Recommandations pour optimiser ses chances de publication en contexte d'IA
Pour un auteur, débutant ou confirmé, désireux d'envoyer un manuscrit à une maison d'édition en France, la transparence sur l'usage de l'intelligence artificielle s'avère une précaution utile. Préciser dans la lettre d'accompagnement ou la note d'intention l'éventuelle assistance apportée par l'IA permet d'éviter tout malentendu et de manifester sa compréhension des spécificités du secteur éditorial. Cela offre également la possibilité de valoriser son travail d'auteur, d'accompagner le manuscrit dans son parcours éditorial et de construire une relation de confiance avec un éditeur exigeant.

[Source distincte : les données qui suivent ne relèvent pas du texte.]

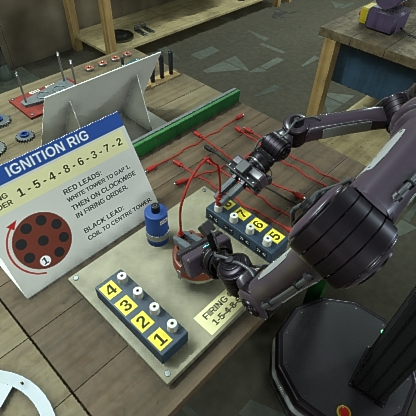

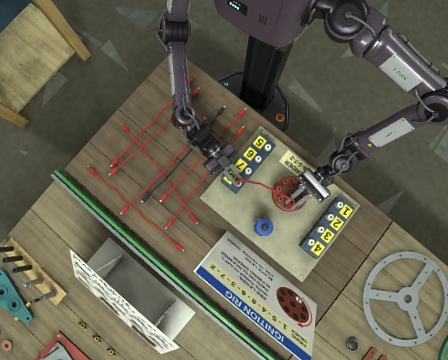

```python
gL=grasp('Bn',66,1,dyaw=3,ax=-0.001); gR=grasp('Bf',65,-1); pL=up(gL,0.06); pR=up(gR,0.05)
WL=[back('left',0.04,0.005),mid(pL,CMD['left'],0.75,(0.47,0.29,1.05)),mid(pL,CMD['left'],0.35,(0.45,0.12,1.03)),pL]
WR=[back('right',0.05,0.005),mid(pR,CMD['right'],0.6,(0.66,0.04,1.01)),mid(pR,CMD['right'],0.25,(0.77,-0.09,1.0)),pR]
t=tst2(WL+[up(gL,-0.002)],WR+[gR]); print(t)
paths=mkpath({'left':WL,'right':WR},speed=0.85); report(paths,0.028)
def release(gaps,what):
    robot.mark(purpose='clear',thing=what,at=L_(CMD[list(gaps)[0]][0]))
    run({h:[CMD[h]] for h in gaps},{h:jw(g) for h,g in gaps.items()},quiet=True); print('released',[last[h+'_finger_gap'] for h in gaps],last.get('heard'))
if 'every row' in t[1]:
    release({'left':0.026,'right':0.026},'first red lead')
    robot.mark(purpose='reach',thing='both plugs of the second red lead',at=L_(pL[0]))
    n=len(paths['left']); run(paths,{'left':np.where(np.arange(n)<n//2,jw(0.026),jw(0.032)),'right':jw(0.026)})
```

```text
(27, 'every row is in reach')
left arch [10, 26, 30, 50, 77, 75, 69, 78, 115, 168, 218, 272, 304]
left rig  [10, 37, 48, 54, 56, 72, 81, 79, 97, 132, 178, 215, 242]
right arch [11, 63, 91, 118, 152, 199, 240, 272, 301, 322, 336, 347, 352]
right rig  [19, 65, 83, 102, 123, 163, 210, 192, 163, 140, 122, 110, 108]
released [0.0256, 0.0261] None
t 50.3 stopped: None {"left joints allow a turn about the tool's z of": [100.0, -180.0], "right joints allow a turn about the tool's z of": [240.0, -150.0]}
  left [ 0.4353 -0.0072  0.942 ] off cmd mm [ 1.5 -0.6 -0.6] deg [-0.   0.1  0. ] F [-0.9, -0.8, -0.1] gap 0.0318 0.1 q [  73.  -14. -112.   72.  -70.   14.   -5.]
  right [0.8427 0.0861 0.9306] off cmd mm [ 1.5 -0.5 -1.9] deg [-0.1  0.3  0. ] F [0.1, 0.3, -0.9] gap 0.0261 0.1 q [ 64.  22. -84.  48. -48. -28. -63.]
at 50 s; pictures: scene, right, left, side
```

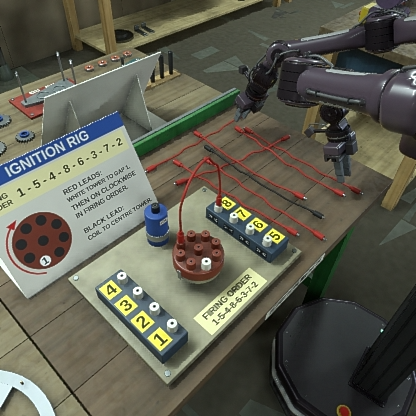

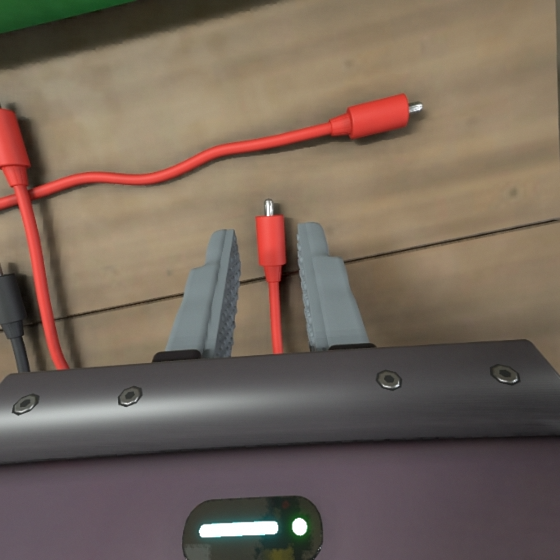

L'auteur qui souhaite publier peut ainsi se positionner de façon responsable, attentive aux attentes du marché, tout en conservant la maîtrise de son projet littéraire face aux enjeux d'une création assistée. Enfin, l'accompagnement éditorial proposé par les maisons d'édition contribue à valoriser l'apport humain, l'originalité du manuscrit et la qualité de la publication, quels que soient les outils mobilisés lors du processus d'écriture.